不料李亨直接將他給戳穿:“此戰不是你從頭到尾策劃的嗎?李豫不過是被你推到檯面前應名而已。”
李嗣業連忙叉手說道:“哪裡只是應名這麼簡單,參戰的郭子儀、王思禮、還有寧遠國與葛邏祿葉護都需要更高身份的廣平王殿下才能指揮。而且廣平王殿下擔當主帥,將士們更加明確他們爲誰而戰,有皇子親自坐鎮指揮,他們的士氣才能旺盛,才能夠發揮出最大的力量去打擊叛軍。”
李亨疑惑地問了一句:“將士們真是這麼想的?”
“沒錯,陛下。”李嗣業點了點頭:“我們準備七天後進行誓師祭天,然後進軍長安,那是一個黃道吉日。”
“好,朕相信你能夠擊敗叛軍。”
……
封常清帶領着八千名士兵行進在乾縣一帶,從高地錯落的原上穿行,爲了不使行蹤暴露,他們夜出晝伏,打着火把連夜行進。
叛軍勢力如今最近所波及的地方北不過富平,南不過武關,西不過武功,實際上軍隊駐紮也僅僅維持在這幾個縣城內,封常清大膽地縮小了行進的弧線,同時派兵士扮作商旅去探路,但凡能從敵人眼皮子底下撲過去,就絕對不繞路,最近的時候他們距離高陵縣城只有七八里,夜間行進的時候甚至能夠看到城頭上的火光。
李崇豹牽馬跟在封常清身後,遇到不懂的問題就不恥下問:“阿爺既然要克復長安,爲何要先奪下潼關?”
“遇到這種問題你就要仔細想一想,叛軍是從潼關進來的,將來退走的第一選擇當然也是潼關。我們奪下潼關以後以逸待勞,等待叛軍往這裡撤逃堵住他們,等待追擊的軍隊在關前將他們全部消滅。”
“但是離開關中的道路並不只這一條,萬一他們南下武關南陽,或者再向北從黃河蒲津渡過河東,我們舉動豈不是白費?”

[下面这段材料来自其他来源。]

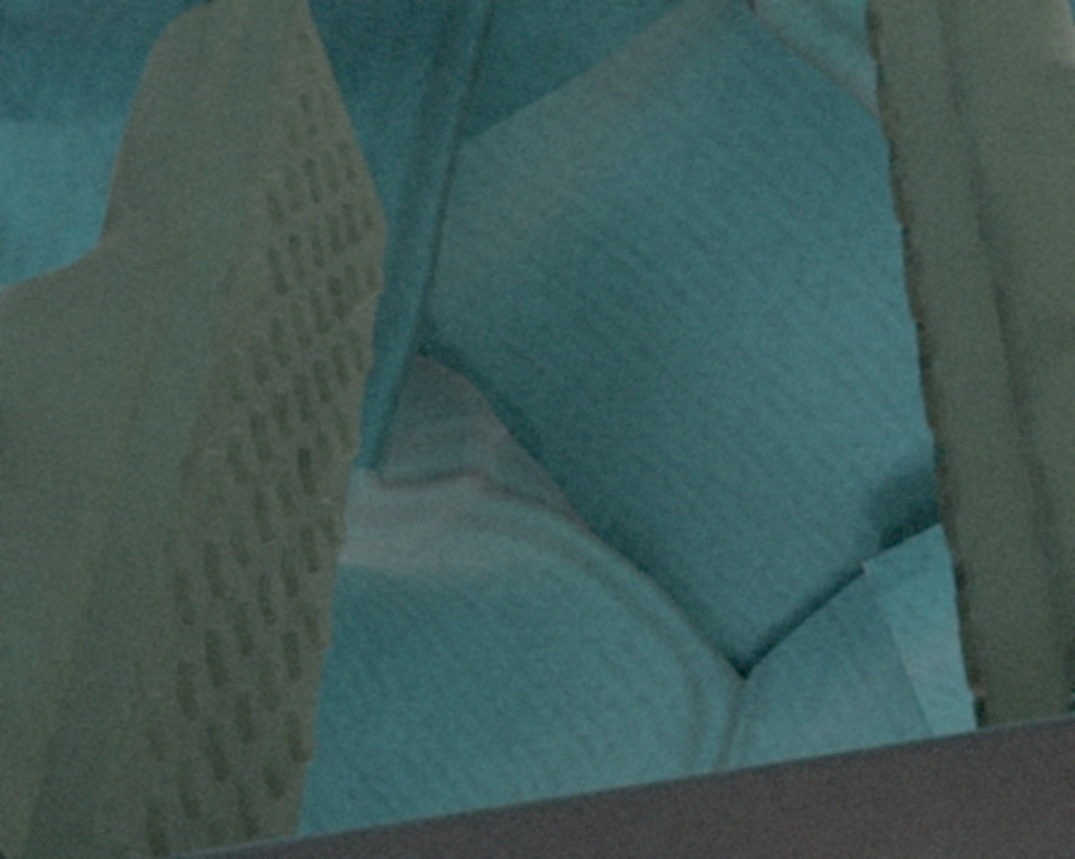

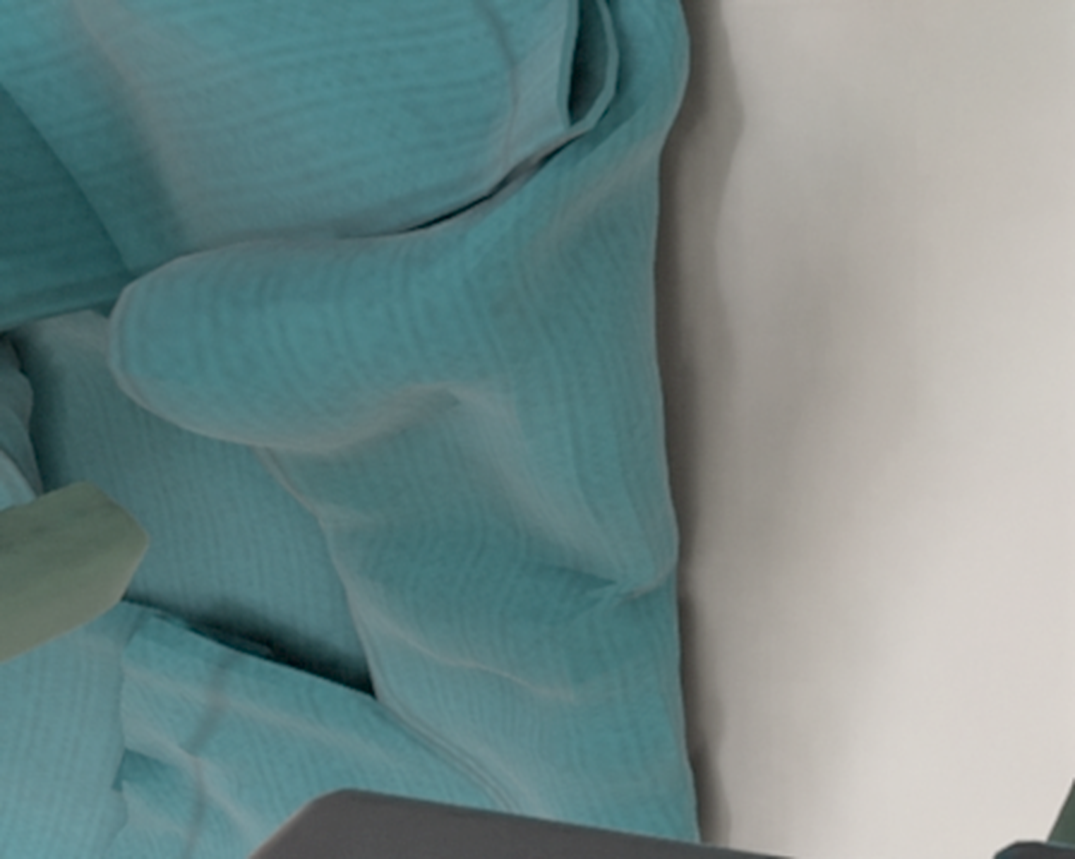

封常清回過頭來笑道:“不排除這樣的可能,但無論過河東,還是下南陽意味着繞遠途涉險境。東去潼關纔是他們的第一選擇,只不過他們在潼關受阻後,定然會選擇別的通路。但你父親不願意分散兵力削弱主力,勢必要在擊敗敵軍後才進行分兵。所以我們只要將潼關順利拿下,並且保證消息不外泄,叛軍就會在潼關受阻後如喪家之犬四處亂竄,介時再往武關或蒲津渡阻擋也不遲。”
“原來是這樣,”李崇豹恭恭敬敬地給封常清行了一禮:“多謝封伯伯指點。”
“你小子何需如此,你阿爺讓你跟着我,就是想讓你跟着我學習打仗,以後遇到不懂的地方,就多思多想,多看,多問。行軍作戰前期準備很重要,包括糧草運輸、用人和勘察地形,要做到事無鉅細,洞察毫髮,如果你們做到將山川河流走向,甚至是每一個河口的寬度都瞭如指掌,對自己和敵人都瞭解透徹,打起仗來才心中有底。”
“小子記下了。”李崇豹在心中細細琢磨,把封常清講的每一句話都牢牢記住,每到一處新的地形,都要在腦海裡想象出兩支軍隊在此處遭遇,會如何對壘廝殺,己方怎樣才能利用地形的優勢。
當他們進入華陰縣境內後,封常清的行軍便異常謹慎了,走的皆是難以通行的險要小道,或者直接挨着黃河行進,最終在潼關三十里外的風翼原駐足。
封常清站在原上,身後跟着兩名偏將和李崇豹,他指着遠處折彎的黃河說道:“那裡再往下便是風陵渡,風陵渡對面便是潼關。我們所站立的便是秦嶺和黃河即將形成夾角的地方,關中驛從華陰縣出,來到我們腳下的驛道就是最佳的伏擊地點。”